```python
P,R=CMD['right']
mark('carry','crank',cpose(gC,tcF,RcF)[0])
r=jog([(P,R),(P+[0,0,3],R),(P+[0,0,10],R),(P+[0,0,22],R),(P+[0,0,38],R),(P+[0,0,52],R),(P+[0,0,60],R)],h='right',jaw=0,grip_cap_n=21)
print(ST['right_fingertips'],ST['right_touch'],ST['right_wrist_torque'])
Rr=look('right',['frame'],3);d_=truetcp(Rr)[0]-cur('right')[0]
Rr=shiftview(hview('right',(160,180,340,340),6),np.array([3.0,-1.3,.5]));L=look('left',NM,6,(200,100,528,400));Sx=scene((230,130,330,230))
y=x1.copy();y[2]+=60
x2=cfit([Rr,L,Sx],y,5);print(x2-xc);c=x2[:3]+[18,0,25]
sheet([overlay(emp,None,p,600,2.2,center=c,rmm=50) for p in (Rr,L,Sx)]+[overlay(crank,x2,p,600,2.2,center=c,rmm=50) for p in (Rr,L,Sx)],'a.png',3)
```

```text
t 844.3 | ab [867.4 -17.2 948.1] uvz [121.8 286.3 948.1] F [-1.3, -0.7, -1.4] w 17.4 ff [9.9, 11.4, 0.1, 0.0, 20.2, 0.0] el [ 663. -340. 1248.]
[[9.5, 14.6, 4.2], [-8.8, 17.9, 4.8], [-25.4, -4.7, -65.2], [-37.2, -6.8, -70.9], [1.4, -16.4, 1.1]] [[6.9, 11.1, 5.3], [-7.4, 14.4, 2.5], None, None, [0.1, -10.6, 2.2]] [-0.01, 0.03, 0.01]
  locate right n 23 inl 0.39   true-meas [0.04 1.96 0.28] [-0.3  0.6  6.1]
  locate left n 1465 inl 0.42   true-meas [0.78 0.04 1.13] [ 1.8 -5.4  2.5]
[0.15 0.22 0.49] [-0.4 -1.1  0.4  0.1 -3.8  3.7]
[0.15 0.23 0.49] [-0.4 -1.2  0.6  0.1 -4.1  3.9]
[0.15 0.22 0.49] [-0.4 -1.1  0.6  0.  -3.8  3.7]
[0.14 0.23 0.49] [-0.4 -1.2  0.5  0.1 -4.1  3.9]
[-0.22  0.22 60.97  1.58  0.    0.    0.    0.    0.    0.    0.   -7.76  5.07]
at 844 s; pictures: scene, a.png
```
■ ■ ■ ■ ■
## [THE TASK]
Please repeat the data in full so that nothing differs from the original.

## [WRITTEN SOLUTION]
```python
P,R=CMD['right']
mark('carry','crank',cpose(gC,tcF,RcF)[0])
r=jog([(P,R),(P+[0,0,3],R),(P+[0,0,10],R),(P+[0,0,22],R),(P+[0,0,38],R),(P+[0,0,52],R),(P+[0,0,60],R)],h='right',jaw=0,grip_cap_n=21)
print(ST['right_fingertips'],ST['right_touch'],ST['right_wrist_torque'])
Rr=look('right',['frame'],3);d_=truetcp(Rr)[0]-cur('right')[0]
Rr=shiftview(hview('right',(160,180,340,340),6),np.array([3.0,-1.3,.5]));L=look('left',NM,6,(200,100,528,400));Sx=scene((230,130,330,230))
y=x1.copy();y[2]+=60
x2=cfit([Rr,L,Sx],y,5);print(x2-xc);c=x2[:3]+[18,0,25]
sheet([overlay(emp,None,p,600,2.2,center=c,rmm=50) for p in (Rr,L,Sx)]+[overlay(crank,x2,p,600,2.2,center=c,rmm=50) for p in (Rr,L,Sx)],'a.png',3)
```

```text
t 844.3 | ab [867.4 -17.2 948.1] uvz [121.8 286.3 948.1] F [-1.3, -0.7, -1.4] w 17.4 ff [9.9, 11.4, 0.1, 0.0, 20.2, 0.0] el [ 663. -340. 1248.]
[[9.5, 14.6, 4.2], [-8.8, 17.9, 4.8], [-25.4, -4.7, -65.2], [-37.2, -6.8, -70.9], [1.4, -16.4, 1.1]] [[6.9, 11.1, 5.3], [-7.4, 14.4, 2.5], None, None, [0.1, -10.6, 2.2]] [-0.01, 0.03, 0.01]
  locate right n 23 inl 0.39   true-meas [0.04 1.96 0.28] [-0.3  0.6  6.1]
  locate left n 1465 inl 0.42   true-meas [0.78 0.04 1.13] [ 1.8 -5.4  2.5]
[0.15 0.22 0.49] [-0.4 -1.1  0.4  0.1 -3.8  3.7]
[0.15 0.23 0.49] [-0.4 -1.2  0.6  0.1 -4.1  3.9]
[0.15 0.22 0.49] [-0.4 -1.1  0.6  0.  -3.8  3.7]
[0.14 0.23 0.49] [-0.4 -1.2  0.5  0.1 -4.1  3.9]
[-0.22  0.22 60.97  1.58  0.    0.    0.    0.    0.    0.    0.   -7.76  5.07]
at 844 s; pictures: scene, a.png
```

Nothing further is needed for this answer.